The Cool Kids

Tony Alva and Stacy Peralta, Bay Ridge, 4/11/01

Tony Alva and Stacy Peralta, Bay Ridge, 4/11/01

I’ve shot many celebrities on the street, outdoors in NYC: Paul Rudd, Roman Duris (not together) on my favorite loading dock (now inaccessible, covered with a construction shed), around the corner from my studio; Vanessa Williams (gorgeous in a short, slinky dress) at magic hour in Lincoln Center’s plaza, in front of the fountain and a glowing Metropolitan Opera House.

New Yorkers are cool–stare a little, don’t trip over my light stands or annoy the makeup artist with questions, and keep moving.  But the largest, most wowed reaction came, ironically,  from the coolest group of spectators, hipster kids at a skateboard park in Brooklyn (an amazing location found by publicist and friend  Sara Finmann Serlen), when we arrived with two of their gods, original Z-Boys, Stacy Peralta and Tony Alva, to shoot portraits of them together and individually (and for Stacy’s solo shots, Tony whipped around in the background).
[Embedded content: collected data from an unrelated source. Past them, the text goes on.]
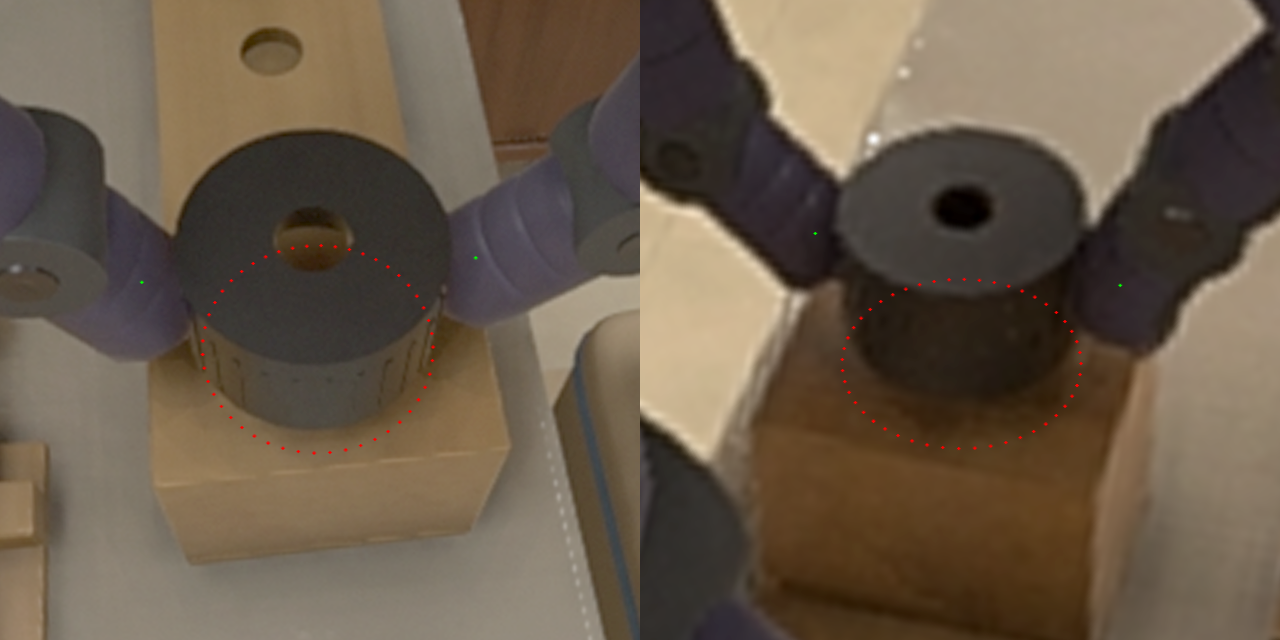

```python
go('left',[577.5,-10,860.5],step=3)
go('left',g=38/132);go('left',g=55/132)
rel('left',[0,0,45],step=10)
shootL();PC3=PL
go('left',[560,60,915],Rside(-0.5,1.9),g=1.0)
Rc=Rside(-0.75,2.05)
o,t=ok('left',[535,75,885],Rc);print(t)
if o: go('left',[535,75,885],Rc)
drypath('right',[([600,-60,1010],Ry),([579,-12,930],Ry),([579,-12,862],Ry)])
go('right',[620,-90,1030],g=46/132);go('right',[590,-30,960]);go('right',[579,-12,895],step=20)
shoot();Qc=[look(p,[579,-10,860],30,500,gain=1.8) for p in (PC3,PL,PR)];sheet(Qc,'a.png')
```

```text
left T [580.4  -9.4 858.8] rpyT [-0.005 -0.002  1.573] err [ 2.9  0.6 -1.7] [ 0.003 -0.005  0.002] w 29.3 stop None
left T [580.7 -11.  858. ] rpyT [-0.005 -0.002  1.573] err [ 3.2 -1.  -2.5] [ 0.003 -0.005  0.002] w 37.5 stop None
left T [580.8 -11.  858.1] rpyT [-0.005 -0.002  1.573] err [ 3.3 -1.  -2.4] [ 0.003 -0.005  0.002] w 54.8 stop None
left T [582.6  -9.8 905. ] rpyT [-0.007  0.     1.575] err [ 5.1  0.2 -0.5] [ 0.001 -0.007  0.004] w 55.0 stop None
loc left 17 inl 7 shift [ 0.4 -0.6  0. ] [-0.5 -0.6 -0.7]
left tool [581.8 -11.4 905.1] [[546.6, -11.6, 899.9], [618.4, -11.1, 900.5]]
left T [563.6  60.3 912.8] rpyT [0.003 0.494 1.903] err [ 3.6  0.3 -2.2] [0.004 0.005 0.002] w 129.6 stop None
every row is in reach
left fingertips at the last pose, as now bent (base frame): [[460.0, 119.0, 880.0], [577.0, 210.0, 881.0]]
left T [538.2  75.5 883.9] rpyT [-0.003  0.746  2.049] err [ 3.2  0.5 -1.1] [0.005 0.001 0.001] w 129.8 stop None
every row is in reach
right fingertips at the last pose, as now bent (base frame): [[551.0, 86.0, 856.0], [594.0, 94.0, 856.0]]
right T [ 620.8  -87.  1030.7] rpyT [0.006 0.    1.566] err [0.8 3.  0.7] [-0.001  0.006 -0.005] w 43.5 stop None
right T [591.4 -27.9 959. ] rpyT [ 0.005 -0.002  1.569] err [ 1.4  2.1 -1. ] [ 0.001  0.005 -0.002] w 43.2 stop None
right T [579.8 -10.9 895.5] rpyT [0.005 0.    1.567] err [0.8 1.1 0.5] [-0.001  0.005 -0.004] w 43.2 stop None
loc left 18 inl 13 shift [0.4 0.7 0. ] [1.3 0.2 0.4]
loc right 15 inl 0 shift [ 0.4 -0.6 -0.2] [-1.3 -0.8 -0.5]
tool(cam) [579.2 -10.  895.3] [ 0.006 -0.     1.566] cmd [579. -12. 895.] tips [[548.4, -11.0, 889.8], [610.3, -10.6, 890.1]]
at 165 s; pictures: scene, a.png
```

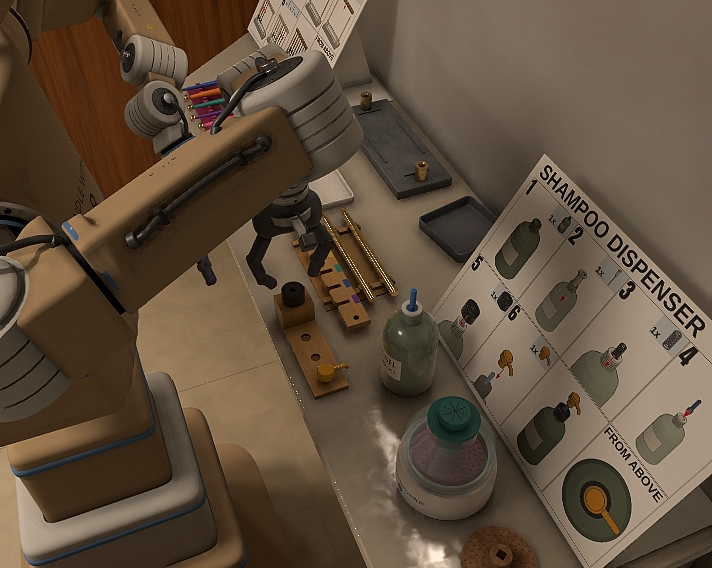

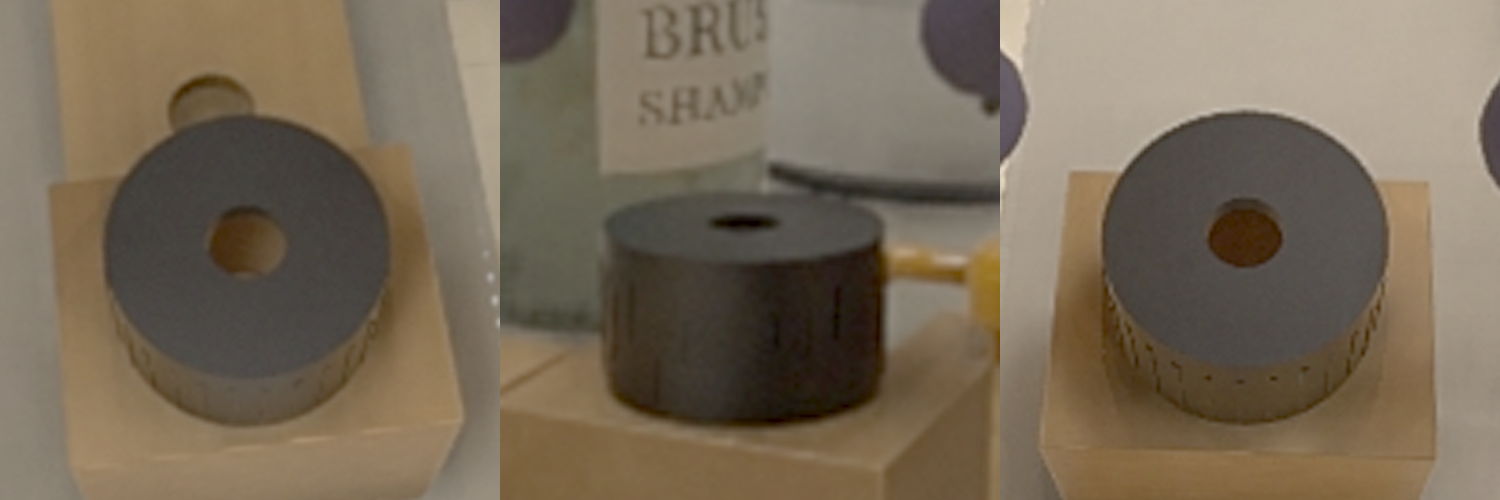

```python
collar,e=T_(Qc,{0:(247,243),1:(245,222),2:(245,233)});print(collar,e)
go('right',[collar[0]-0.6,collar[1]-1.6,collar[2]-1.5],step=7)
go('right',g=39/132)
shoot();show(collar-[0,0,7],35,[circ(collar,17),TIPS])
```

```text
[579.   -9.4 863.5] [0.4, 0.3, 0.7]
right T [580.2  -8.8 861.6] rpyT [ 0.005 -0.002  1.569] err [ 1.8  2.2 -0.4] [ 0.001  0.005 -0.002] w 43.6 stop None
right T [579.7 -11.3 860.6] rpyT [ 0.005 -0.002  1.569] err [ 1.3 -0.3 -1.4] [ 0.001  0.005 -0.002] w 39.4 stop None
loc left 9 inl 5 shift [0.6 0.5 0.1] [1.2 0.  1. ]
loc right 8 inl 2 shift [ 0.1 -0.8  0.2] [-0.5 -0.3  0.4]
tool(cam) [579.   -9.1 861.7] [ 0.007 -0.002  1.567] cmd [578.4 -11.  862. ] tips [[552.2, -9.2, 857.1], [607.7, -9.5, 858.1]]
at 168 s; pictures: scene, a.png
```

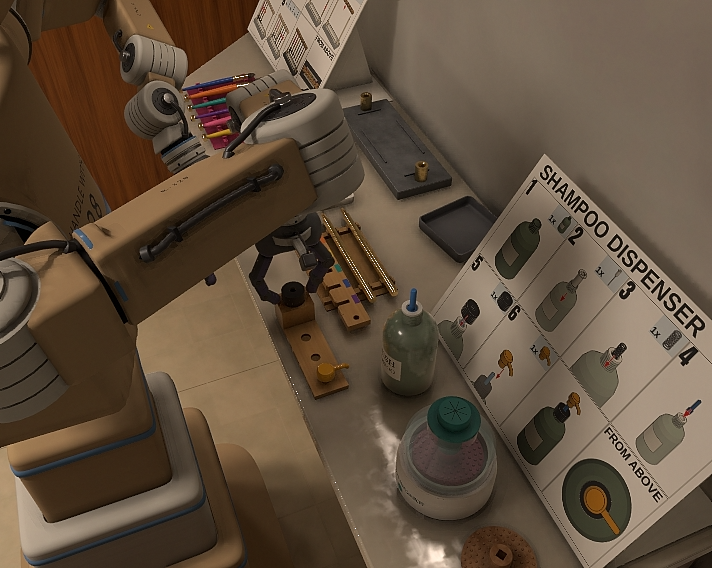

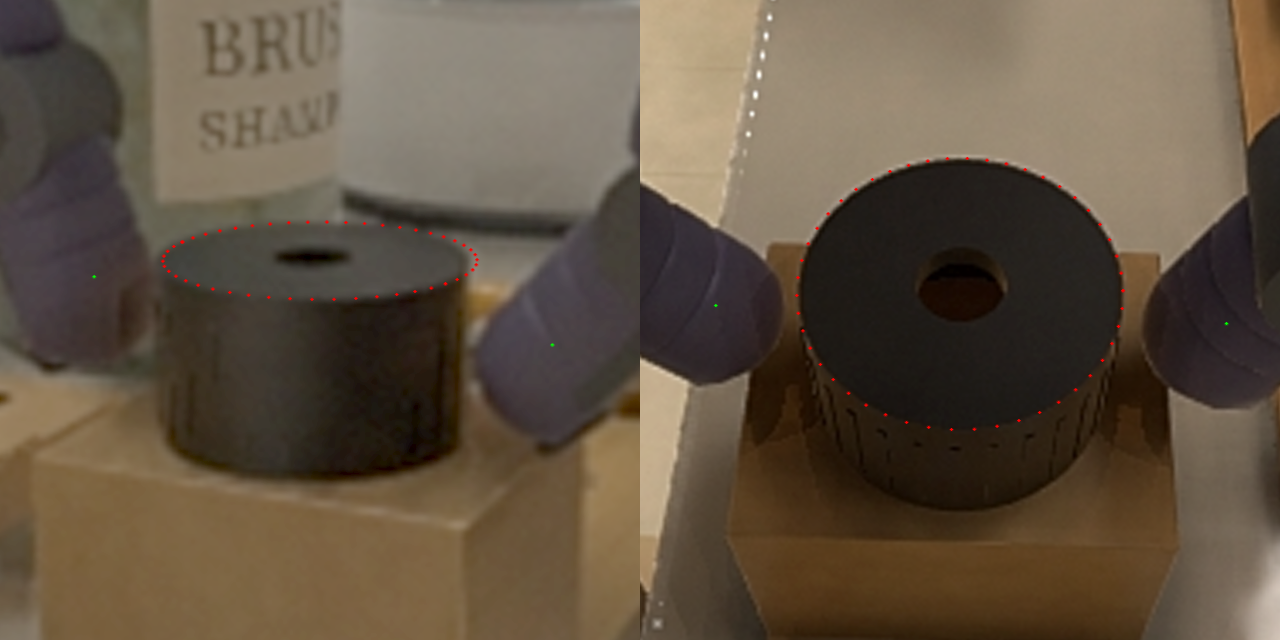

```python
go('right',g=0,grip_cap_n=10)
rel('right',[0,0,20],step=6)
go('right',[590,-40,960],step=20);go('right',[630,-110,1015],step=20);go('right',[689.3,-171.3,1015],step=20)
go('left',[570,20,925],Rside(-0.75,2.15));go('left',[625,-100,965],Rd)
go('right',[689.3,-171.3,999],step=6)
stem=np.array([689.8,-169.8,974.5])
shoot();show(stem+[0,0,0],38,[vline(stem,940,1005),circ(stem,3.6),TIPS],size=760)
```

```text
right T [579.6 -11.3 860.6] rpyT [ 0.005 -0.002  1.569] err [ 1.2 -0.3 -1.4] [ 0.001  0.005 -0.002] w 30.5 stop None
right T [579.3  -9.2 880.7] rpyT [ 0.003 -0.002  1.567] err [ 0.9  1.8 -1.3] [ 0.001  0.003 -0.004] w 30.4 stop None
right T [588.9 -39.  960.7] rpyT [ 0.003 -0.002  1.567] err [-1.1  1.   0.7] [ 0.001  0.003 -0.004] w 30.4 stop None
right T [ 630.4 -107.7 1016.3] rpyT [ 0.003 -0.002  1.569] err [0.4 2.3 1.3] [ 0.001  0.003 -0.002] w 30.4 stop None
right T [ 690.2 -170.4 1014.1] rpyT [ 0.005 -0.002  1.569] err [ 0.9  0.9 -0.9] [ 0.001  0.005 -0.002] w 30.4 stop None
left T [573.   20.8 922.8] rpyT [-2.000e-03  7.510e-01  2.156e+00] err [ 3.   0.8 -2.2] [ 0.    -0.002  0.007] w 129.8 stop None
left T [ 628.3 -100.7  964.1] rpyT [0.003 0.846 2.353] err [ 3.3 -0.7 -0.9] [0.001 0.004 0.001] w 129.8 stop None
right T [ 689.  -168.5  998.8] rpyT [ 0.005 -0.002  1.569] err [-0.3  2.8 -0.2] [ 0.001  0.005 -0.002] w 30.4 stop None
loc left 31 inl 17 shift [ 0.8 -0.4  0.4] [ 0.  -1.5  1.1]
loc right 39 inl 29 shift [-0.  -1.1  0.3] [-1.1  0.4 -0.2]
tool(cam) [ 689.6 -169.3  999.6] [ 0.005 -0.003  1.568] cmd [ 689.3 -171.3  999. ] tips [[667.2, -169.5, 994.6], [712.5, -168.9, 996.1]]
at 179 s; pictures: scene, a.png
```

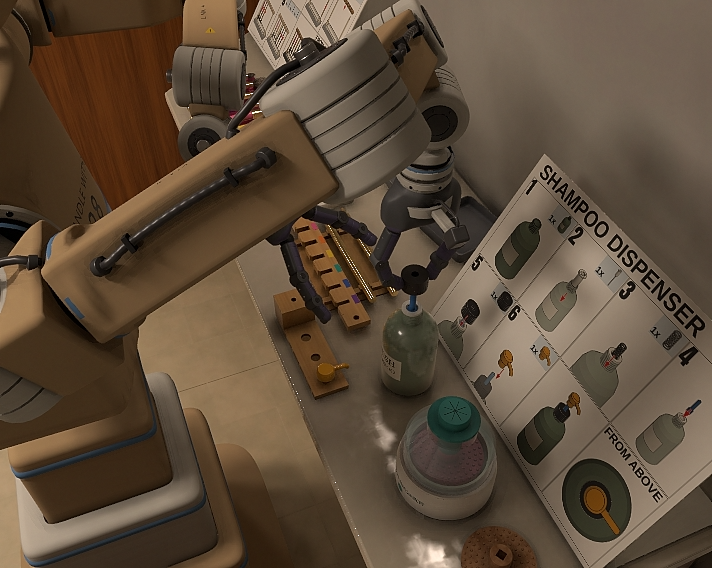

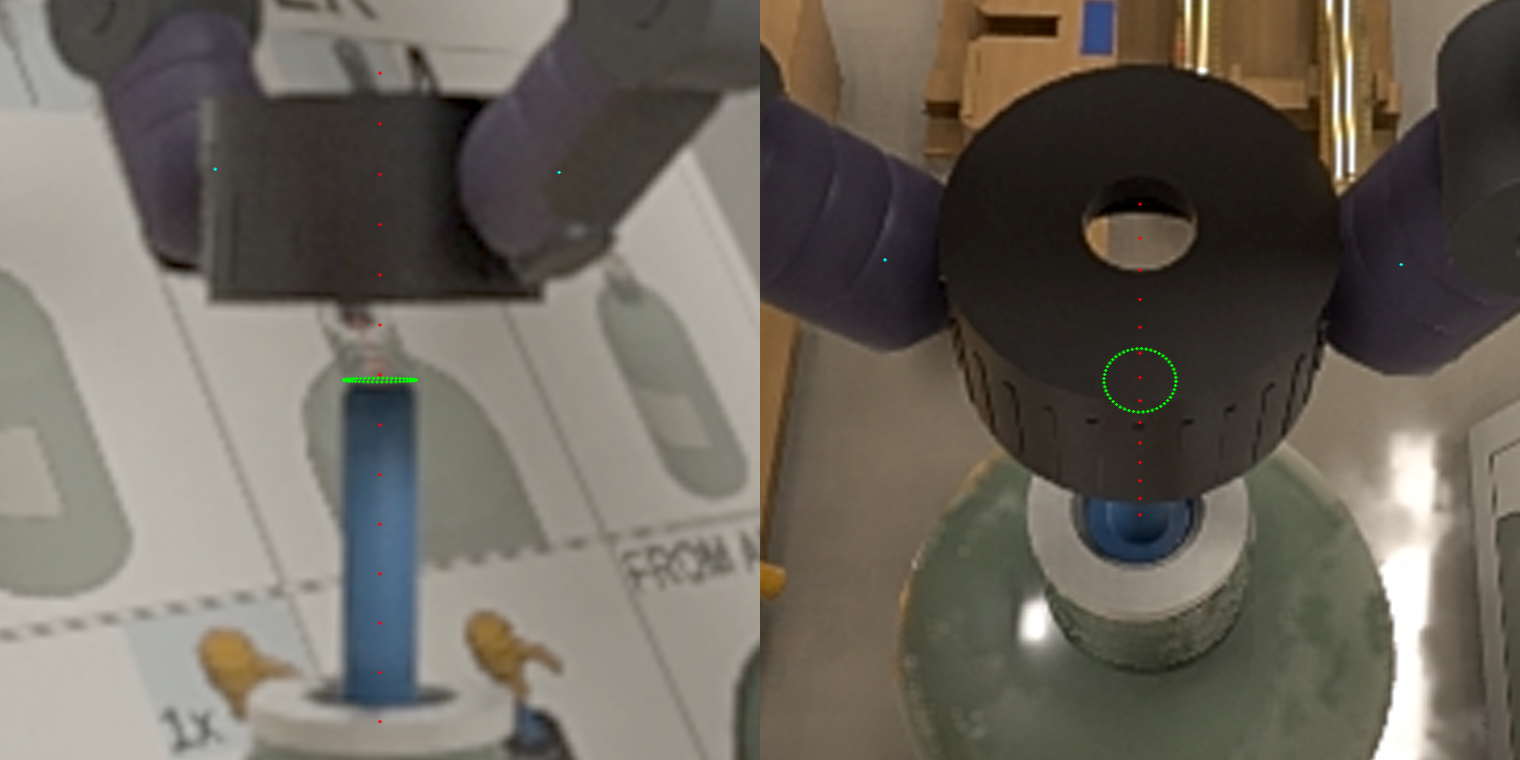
After seeing Peralta’s influential skateboarding documentary, “Dogtown and Z-Boys” (2001), I never looked at a swimming pool the same way again, knowing (if you have skills) that there’s more fun to be had when it’s empty than when it’s full.

Beginning today and running for three consecutive weekends (through September 23), BAMcinématek, is presenting “Skateboarding Is Not A Crime”–24 films representing the best of skateboarding in cinema from the 1960s through now.  The series opens with George Gage’s seminal 1978 film, “Skateboard” (Gage will be present for a Q&A following the screening) and includes “Thrashin’ ” (1986) with a young Josh Brolin, Larry Clark’s directorial debut, “Kids” (1995), Spike Jones’ video, “Yeah Right!” (2003), Peralta’s “Dogtown” and his more recent “Bones Brigade: An Autobiography” (2012), and “The Motivation” (2013), which follows eight of the current generation of skateboarding stars  as they get ready for the Street League Championship world tour.  Also screening is Gus Van Sant’s immersive “Paranoid Park” (2007), hynotically shot by the great cinematographer Chritopher Doyle, about a teenager whose life unravels after he accidentally causes the death of a security guard.

Gus Van Sant, director, "Paranoid Park"

Gus Van Sant, director, “Paranoid Park”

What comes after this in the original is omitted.